Bazen sadece derin bir esneme yaptığımızda tüm bedenimiz rahatlar, nefesimiz açılır.
Peki hiç düşündünüz mü, ayağınızı esnettiğinizde omzunuz neden gevşer, boynunuz neden hafifler?
Cevap, uzun süre göz ardı edilmiş bir sistemde gizli: Fasya.
Fasya, kasları, kemikleri, organları ve damar-sinir yapılarını çevreleyen, bedenin her noktasını birbirine bağlayan ince ama güçlü bir ağdır.
Bir kasın içinden geçip diğerine dokunan, tüm vücudu örümcek ağı gibi saran bu yapı; hareketin, denge hissinin ve hatta beden farkındalığının sessiz mimarıdır.
Bir bölgedeki gerginlik, düşündüğünüzden çok daha uzağa yankı yapabilir.
Boynunuzun ağrısı belki de ayak tabanınızdan başlıyordur.
Uzun yıllar boyunca fasya yalnızca “kasları saran zar” olarak görülüyordu.
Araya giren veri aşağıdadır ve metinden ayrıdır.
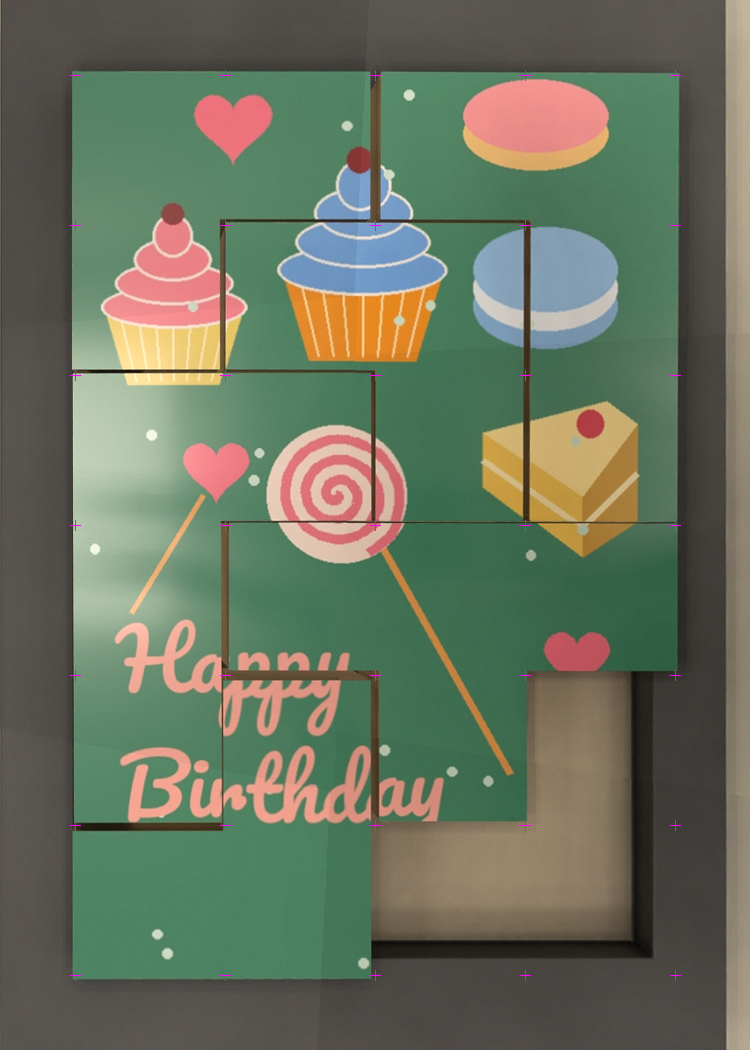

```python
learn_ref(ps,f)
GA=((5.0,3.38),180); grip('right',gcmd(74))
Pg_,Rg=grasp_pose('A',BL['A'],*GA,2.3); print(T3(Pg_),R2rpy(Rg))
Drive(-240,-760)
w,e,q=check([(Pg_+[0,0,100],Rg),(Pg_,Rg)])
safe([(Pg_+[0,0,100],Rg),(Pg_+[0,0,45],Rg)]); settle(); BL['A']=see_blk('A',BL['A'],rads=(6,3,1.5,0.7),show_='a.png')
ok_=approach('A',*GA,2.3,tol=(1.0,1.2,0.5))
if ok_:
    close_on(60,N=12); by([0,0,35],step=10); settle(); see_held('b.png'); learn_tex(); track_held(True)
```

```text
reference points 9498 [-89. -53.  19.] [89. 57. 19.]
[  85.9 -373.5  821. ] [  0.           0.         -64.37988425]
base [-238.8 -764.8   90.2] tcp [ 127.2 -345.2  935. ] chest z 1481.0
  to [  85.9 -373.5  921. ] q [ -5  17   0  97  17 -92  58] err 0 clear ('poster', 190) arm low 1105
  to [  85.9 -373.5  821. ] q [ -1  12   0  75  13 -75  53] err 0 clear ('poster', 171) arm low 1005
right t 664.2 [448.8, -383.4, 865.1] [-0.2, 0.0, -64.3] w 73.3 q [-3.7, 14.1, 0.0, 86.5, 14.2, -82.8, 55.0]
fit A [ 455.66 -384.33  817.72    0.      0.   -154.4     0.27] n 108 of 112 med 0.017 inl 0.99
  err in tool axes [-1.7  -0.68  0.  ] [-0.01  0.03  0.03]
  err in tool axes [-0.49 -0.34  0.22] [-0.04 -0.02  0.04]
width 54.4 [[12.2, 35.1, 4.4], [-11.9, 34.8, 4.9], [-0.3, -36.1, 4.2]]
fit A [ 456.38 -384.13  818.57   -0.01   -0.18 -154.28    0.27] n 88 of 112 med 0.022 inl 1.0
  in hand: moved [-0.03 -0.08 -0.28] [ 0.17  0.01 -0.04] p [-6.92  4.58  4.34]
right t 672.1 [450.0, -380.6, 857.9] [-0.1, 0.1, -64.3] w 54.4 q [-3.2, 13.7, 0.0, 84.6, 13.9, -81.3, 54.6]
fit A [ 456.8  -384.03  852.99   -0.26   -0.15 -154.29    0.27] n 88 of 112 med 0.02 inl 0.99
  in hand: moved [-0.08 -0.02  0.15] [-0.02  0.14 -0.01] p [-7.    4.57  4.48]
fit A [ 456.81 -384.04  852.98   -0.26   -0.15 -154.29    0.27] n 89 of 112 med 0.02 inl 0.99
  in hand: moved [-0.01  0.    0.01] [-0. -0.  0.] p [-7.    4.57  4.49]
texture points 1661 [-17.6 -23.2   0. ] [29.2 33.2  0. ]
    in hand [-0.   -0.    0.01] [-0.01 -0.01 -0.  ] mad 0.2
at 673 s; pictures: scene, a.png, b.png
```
Oysa artık biliyoruz ki o, vücudun en büyük duyusal organlarından biri.
Yoğun sinir uçlarıyla dolu; hissettiğiniz ağrı, gerginlik ya da rahatlama hissinin büyük kısmı aslında bu ağ üzerinden iletiliyor.
Hareket ederken, nefes alırken, hatta stres altındayken bile fasya sürekli tepki veriyor.
Gergin bir günün sonunda “kendimi kasılmış hissediyorum” dediğinizde aslında yanılmıyorsunuz.
Stres, otonom sinir sistemi yoluyla fasyayı sıkılaştırabiliyor.
Bu nedenle myofasyal gevşetme teknikleri, yoga ya da derin nefes egzersizleri yalnızca zihni değil, bedeni de sakinleştiriyor.
Fasya gevşedikçe sinir sistemi de rahatlıyor; beden ve zihin yeniden aynı ritmi buluyor.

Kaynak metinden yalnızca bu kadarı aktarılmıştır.